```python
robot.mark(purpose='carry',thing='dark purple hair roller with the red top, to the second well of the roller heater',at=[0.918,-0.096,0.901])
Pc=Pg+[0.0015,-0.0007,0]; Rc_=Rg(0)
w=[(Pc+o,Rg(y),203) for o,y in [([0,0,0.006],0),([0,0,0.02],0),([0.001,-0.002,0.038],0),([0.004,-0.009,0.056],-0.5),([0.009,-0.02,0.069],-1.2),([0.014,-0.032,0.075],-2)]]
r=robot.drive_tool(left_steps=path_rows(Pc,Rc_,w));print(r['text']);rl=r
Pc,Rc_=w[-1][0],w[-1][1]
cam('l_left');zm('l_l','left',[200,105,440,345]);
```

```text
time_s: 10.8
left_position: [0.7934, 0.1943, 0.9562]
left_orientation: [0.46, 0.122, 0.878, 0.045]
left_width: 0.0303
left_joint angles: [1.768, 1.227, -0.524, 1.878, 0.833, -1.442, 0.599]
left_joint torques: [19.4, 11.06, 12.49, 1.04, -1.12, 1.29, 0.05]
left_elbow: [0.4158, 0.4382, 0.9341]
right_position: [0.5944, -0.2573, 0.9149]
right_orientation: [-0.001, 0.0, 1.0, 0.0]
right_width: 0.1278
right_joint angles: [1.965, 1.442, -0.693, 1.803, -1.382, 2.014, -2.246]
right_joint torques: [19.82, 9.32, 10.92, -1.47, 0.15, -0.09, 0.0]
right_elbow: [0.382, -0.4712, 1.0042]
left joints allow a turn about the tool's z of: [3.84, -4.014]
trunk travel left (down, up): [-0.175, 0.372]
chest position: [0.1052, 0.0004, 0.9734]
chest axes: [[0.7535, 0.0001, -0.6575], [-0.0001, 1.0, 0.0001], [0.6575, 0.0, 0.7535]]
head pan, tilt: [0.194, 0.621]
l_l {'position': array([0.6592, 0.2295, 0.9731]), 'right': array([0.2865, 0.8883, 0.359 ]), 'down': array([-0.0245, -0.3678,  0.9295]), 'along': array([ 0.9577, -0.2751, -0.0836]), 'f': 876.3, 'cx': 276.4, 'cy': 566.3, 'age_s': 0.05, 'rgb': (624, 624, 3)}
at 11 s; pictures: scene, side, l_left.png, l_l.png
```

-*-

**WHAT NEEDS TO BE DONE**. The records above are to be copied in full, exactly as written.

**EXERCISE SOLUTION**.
```python
robot.mark(purpose='carry',thing='dark purple hair roller with the red top, to the second well of the roller heater',at=[0.918,-0.096,0.901])
Pc=Pg+[0.0015,-0.0007,0]; Rc_=Rg(0)
w=[(Pc+o,Rg(y),203) for o,y in [([0,0,0.006],0),([0,0,0.02],0),([0.001,-0.002,0.038],0),([0.004,-0.009,0.056],-0.5),([0.009,-0.02,0.069],-1.2),([0.014,-0.032,0.075],-2)]]
r=robot.drive_tool(left_steps=path_rows(Pc,Rc_,w));print(r['text']);rl=r
Pc,Rc_=w[-1][0],w[-1][1]
cam('l_left');zm('l_l','left',[200,105,440,345]);
```

```text
time_s: 10.8
left_position: [0.7934, 0.1943, 0.9562]
left_orientation: [0.46, 0.122, 0.878, 0.045]
left_width: 0.0303
left_joint angles: [1.768, 1.227, -0.524, 1.878, 0.833, -1.442, 0.599]
left_joint torques: [19.4, 11.06, 12.49, 1.04, -1.12, 1.29, 0.05]
left_elbow: [0.4158, 0.4382, 0.9341]
right_position: [0.5944, -0.2573, 0.9149]
right_orientation: [-0.001, 0.0, 1.0, 0.0]
right_width: 0.1278
right_joint angles: [1.965, 1.442, -0.693, 1.803, -1.382, 2.014, -2.246]
right_joint torques: [19.82, 9.32, 10.92, -1.47, 0.15, -0.09, 0.0]
right_elbow: [0.382, -0.4712, 1.0042]
left joints allow a turn about the tool's z of: [3.84, -4.014]
trunk travel left (down, up): [-0.175, 0.372]
chest position: [0.1052, 0.0004, 0.9734]
chest axes: [[0.7535, 0.0001, -0.6575], [-0.0001, 1.0, 0.0001], [0.6575, 0.0, 0.7535]]
head pan, tilt: [0.194, 0.621]
l_l {'position': array([0.6592, 0.2295, 0.9731]), 'right': array([0.2865, 0.8883, 0.359 ]), 'down': array([-0.0245, -0.3678,  0.9295]), 'along': array([ 0.9577, -0.2751, -0.0836]), 'f': 876.3, 'cx': 276.4, 'cy': 566.3, 'age_s': 0.05, 'rgb': (624, 624, 3)}
at 11 s; pictures: scene, side, l_left.png, l_l.png
```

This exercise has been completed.